Microscopía confocal

La microscopía confocal es una técnica relativamente nueva que está logrando excelentes resultados en diversas ramas de la ciencia (medicina, biología, materiales, geología, etc). Aunque el principio de la microscopía confocal fue dado a conocer por Minsk en 1957 y los primeros microscopios basados en esta técnica demostraron su validez en 1968, gracias a los trabajos de Petran y colaboradores; su gran aceptación tuvo lugar hasta hace unos pocos años con el desarrollo de los láseres y equipos de cómputo. Su éxito se debe a las ventajas que ofrece frente a la microscopía óptica convencional (imágenes de mayor nitidez y contraste, mayor resolución vertical y horizontal, etc) y sobre todo, a la posibilidad de obtener imágenes que permiten su estudio tridimensional (Soto Eguibar, 1993)

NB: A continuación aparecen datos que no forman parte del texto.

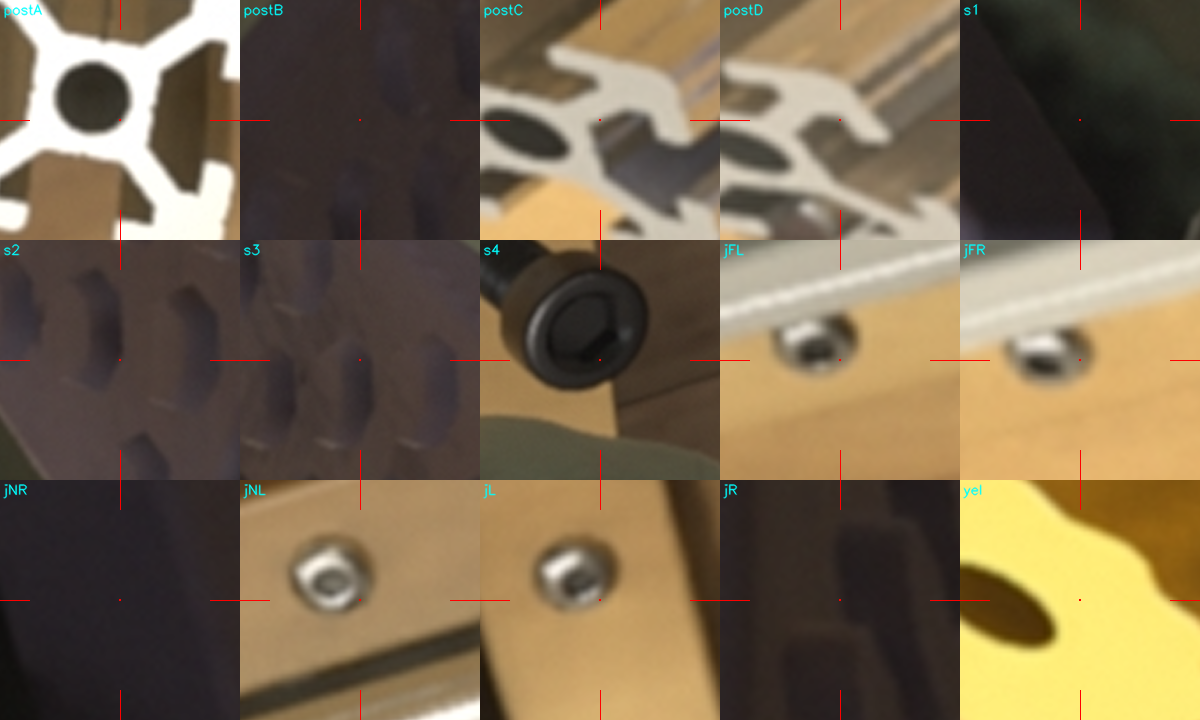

El principio de la microscopía confocal se basa en eliminar la luz reflejada o fluorescente procedente de los planos fuera de foco. Para ello se ilumina una pequeña zona de la muestra y se toma el haz luminoso que proviene del plano focal, eliminándose los haces procedentes de los planos inferiores y superiores (Boyde, 1988). La luz procedente de un láser es reflejada mediante un espejo dicroico, y con la lente de un objetivo es enfocada en un punto de la muestra. La señal emitida por el punto iluminado (fluorescencia o luz reflejada) vuelve por el mismo camino óptico, pasando a través del espejo y enfocada en un fotomultiplicador. Por último, un diafragma o "pinhole" es colocado delante del fotomultiplicador para eliminar las señales procedentes de la zona fuera de foco, aumentando con ello la claridad y resolución de la imagen, principalmente en aquellas muestras que tienen diferentes grosores o índices de refracción; en particular los bordes de cualquier estructura.

Fig. 3. Microscopio confocal moderno, su diseño óptico y una imagen de neuronas.
(Wilson et al. 1994).

La microscopía confocal permite estudiar los especímenes usando luz transmitida o reflejada; ello implica que se puedan estudiar muestras que por su grosor o por sus características, no son transparentes. Con ello se han logrado desarrollar nuevas técnicas de preparación de muestras, sin implicar el corte en rebanadas delgadas como se hacía anteriormente, logrando incrementar las posibilidades de estudiar las relaciones estructura-función, ya sea a nivel uni o multicelular.